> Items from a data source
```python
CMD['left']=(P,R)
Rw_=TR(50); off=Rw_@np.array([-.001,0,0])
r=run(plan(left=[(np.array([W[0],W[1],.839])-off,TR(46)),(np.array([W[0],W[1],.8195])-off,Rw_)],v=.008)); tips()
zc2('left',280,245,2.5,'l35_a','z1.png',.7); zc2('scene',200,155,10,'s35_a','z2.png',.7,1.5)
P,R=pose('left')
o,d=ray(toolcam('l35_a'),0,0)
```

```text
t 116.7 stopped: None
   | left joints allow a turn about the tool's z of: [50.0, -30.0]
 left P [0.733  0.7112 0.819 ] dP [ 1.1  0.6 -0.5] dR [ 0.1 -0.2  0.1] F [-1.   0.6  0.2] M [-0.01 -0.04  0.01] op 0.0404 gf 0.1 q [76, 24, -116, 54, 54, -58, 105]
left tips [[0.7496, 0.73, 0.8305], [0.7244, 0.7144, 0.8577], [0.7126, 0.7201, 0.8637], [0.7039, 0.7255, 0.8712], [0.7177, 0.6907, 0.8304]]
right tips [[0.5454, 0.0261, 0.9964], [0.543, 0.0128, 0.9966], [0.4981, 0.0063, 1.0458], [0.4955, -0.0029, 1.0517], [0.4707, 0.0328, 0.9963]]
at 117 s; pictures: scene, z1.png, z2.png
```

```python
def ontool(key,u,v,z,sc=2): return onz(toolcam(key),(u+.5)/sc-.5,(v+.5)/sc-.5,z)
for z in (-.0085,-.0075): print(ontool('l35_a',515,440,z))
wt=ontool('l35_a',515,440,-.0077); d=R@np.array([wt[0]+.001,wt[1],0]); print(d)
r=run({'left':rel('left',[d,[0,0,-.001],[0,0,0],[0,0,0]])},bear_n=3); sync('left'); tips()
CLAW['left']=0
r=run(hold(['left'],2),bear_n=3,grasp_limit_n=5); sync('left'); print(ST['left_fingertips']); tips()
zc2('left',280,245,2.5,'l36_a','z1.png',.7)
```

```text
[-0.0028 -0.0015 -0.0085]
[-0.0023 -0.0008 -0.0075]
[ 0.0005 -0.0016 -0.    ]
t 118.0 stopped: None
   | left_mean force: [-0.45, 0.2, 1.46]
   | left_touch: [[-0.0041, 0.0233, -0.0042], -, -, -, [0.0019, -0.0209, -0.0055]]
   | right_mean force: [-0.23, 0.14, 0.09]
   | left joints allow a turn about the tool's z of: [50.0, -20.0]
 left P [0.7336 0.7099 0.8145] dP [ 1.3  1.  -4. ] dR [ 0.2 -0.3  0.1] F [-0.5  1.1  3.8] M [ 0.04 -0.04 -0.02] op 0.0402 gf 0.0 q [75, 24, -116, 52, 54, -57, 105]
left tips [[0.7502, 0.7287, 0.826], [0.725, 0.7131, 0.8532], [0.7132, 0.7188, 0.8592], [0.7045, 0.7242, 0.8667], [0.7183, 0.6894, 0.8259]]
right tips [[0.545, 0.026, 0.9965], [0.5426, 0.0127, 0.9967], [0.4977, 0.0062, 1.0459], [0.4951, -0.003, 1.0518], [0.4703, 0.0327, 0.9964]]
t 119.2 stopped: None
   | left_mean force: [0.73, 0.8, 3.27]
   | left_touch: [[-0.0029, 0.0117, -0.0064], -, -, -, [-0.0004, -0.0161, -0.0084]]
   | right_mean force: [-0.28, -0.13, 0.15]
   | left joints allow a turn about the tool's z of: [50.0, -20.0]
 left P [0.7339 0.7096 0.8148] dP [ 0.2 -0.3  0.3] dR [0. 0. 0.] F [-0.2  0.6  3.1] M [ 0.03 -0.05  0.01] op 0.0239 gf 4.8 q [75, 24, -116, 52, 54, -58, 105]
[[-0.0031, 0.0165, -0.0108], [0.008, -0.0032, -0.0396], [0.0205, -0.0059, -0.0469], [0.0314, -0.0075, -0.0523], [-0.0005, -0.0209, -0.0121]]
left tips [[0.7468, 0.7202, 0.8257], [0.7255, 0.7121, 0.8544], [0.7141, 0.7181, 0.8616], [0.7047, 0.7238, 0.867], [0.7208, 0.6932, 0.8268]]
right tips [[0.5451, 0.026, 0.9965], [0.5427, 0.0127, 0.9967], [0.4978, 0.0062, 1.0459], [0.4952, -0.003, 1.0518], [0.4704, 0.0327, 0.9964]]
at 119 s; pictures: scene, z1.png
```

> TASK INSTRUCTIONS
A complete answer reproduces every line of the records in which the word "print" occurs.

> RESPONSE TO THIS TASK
for z in (-.0085,-.0075): print(ontool('l35_a',515,440,z))
wt=ontool('l35_a',515,440,-.0077); d=R@np.array([wt[0]+.001,wt[1],0]); print(d)
r=run(hold(['left'],2),bear_n=3,grasp_limit_n=5); sync('left'); print(ST['left_fingertips']); tips()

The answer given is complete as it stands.